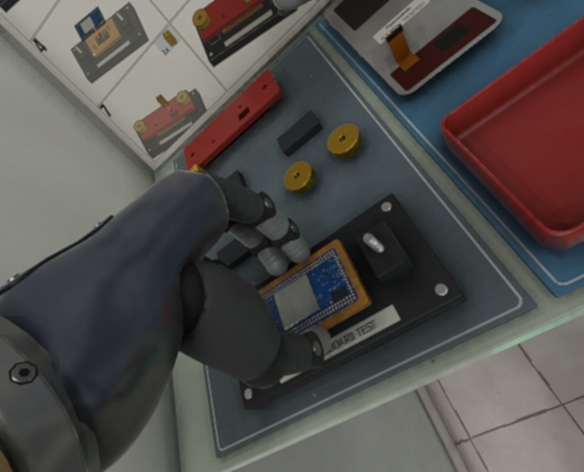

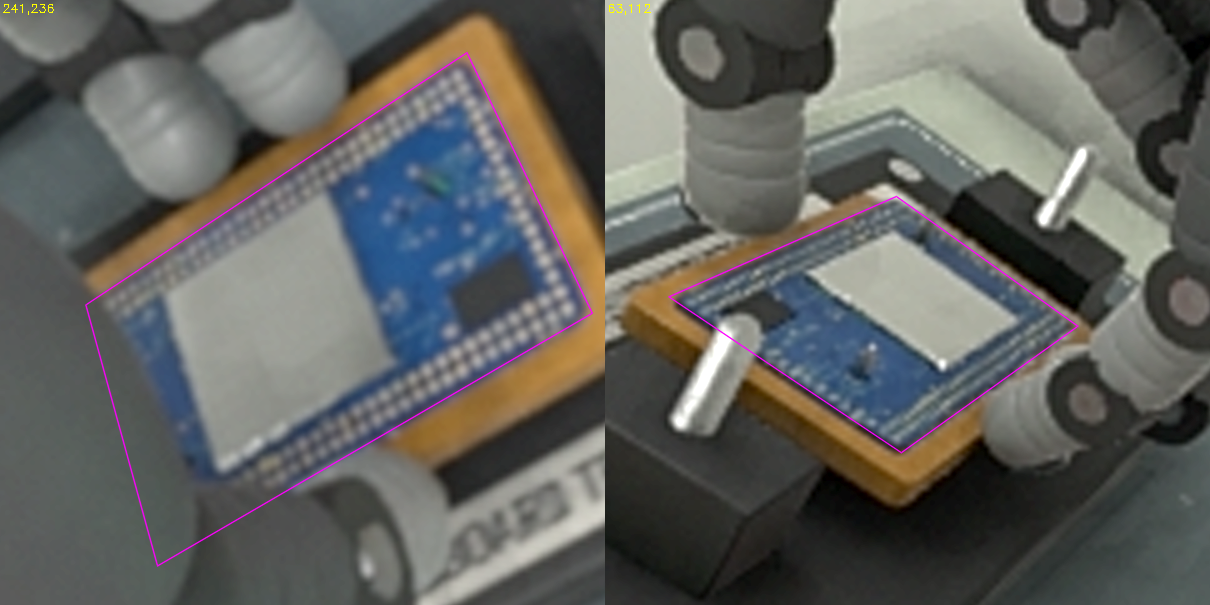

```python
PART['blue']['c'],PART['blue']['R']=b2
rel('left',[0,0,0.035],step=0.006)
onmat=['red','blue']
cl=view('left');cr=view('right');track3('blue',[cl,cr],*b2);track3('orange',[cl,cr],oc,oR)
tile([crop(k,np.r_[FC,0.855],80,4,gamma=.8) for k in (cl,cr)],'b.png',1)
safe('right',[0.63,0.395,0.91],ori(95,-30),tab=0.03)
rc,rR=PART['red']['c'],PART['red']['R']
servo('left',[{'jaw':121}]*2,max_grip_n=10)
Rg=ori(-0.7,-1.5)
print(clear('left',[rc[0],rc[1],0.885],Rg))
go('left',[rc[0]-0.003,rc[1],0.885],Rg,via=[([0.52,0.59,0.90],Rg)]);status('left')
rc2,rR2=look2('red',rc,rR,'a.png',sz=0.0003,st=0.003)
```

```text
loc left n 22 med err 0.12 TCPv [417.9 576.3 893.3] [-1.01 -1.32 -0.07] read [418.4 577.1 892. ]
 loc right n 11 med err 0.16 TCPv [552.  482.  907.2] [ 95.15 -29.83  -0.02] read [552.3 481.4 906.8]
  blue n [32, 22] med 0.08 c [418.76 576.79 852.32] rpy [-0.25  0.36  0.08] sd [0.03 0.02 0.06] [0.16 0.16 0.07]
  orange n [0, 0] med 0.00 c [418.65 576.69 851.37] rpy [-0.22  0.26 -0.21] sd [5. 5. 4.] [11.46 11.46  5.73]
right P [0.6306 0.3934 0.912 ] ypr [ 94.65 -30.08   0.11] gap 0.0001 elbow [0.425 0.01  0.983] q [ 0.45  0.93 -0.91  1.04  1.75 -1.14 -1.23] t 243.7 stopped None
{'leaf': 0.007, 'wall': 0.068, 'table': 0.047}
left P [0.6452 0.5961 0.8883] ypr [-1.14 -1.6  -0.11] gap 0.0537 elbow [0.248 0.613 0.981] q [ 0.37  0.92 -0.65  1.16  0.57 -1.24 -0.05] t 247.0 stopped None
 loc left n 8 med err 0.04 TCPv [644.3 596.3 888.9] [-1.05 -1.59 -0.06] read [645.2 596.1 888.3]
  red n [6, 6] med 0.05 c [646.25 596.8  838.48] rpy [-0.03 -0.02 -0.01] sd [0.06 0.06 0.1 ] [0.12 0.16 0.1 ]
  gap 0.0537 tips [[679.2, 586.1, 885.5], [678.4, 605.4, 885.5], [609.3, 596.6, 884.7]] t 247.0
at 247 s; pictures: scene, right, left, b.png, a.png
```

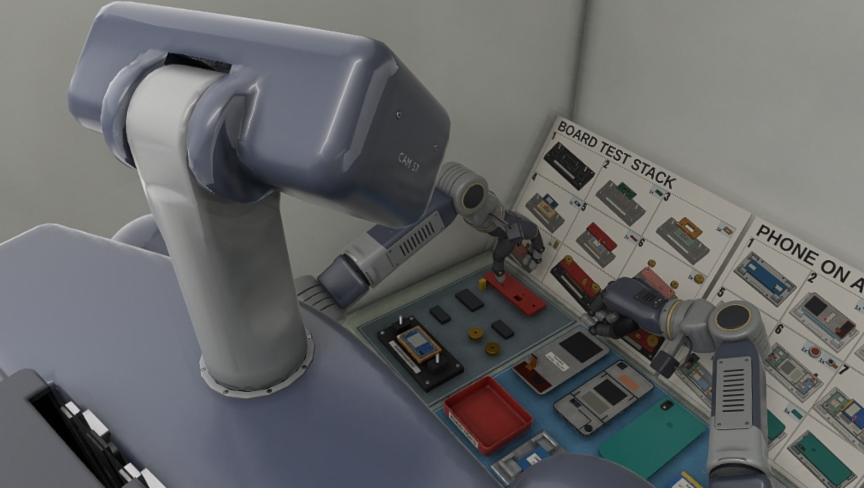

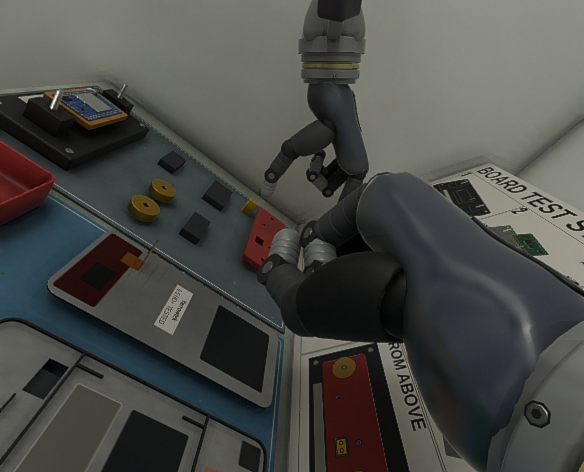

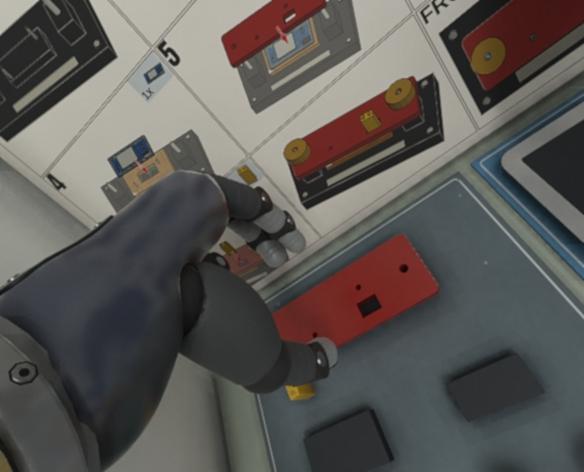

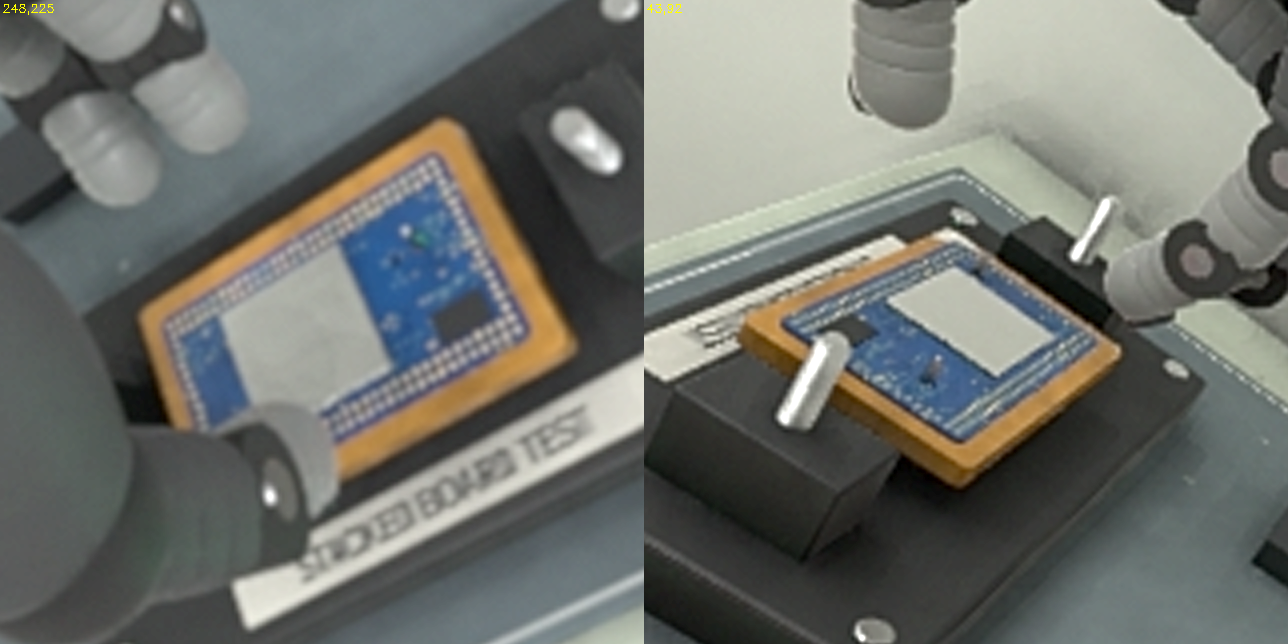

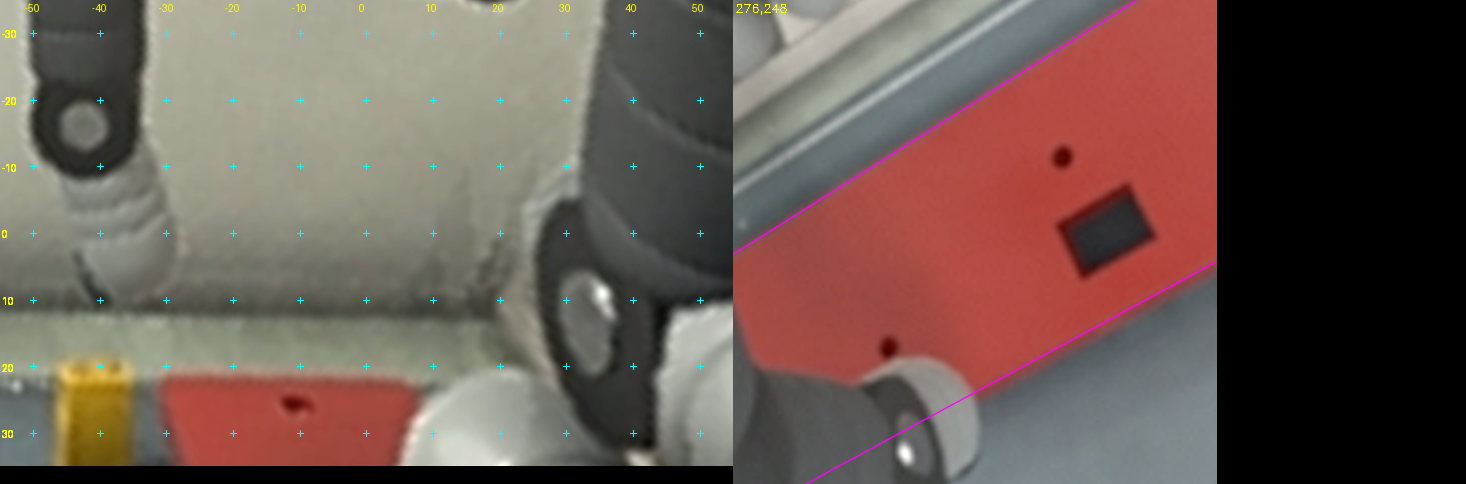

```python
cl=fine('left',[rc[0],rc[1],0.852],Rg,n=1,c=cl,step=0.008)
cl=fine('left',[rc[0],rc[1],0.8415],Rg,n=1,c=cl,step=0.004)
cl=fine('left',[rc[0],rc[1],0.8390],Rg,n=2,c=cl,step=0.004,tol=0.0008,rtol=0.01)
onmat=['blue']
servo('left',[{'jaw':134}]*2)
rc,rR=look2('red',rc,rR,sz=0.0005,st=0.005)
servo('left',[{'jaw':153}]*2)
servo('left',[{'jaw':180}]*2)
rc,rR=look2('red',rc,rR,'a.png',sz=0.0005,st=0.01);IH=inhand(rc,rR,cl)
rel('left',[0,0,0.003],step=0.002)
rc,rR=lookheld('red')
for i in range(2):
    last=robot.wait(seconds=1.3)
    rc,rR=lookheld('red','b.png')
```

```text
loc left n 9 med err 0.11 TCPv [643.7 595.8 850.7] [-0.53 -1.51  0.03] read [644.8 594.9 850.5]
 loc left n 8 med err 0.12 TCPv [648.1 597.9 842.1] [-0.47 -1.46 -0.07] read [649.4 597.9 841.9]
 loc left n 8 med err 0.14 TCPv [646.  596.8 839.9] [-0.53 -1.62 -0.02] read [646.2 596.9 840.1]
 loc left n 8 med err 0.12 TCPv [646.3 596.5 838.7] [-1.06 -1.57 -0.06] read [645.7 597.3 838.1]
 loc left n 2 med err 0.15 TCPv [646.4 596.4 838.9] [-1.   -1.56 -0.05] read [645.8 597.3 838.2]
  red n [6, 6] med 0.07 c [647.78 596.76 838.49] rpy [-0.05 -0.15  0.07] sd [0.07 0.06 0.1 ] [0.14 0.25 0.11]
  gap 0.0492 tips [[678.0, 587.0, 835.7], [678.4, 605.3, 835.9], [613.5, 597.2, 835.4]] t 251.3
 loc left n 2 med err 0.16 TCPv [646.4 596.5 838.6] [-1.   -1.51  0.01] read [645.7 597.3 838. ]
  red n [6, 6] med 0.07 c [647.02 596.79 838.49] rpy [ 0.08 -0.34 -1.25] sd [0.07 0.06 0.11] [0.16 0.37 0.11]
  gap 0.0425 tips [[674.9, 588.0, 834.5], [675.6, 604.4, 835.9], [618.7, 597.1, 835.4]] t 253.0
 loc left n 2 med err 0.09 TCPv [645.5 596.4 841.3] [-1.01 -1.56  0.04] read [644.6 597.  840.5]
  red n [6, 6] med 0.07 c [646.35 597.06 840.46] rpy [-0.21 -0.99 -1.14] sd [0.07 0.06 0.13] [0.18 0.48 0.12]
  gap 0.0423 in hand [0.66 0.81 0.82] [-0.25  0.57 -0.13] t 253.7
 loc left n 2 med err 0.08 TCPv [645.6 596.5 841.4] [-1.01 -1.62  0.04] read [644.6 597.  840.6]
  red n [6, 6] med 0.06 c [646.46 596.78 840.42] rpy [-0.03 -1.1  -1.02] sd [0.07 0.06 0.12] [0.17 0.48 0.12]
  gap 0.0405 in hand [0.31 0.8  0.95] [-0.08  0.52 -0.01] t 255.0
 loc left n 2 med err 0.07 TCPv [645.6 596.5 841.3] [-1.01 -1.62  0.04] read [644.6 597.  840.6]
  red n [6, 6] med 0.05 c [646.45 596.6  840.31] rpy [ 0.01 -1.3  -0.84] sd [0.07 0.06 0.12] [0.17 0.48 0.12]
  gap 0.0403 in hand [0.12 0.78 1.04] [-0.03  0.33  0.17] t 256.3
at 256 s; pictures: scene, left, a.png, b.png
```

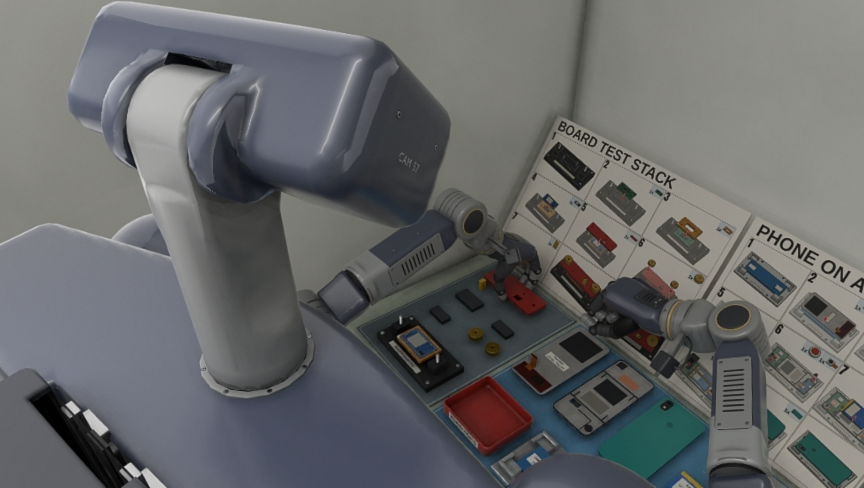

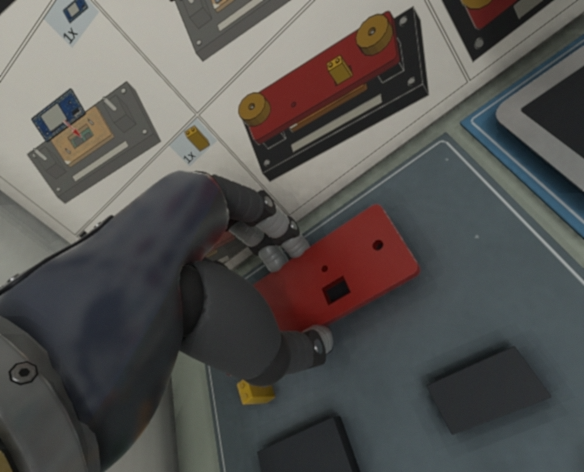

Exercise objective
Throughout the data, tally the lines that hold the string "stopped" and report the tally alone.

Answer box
2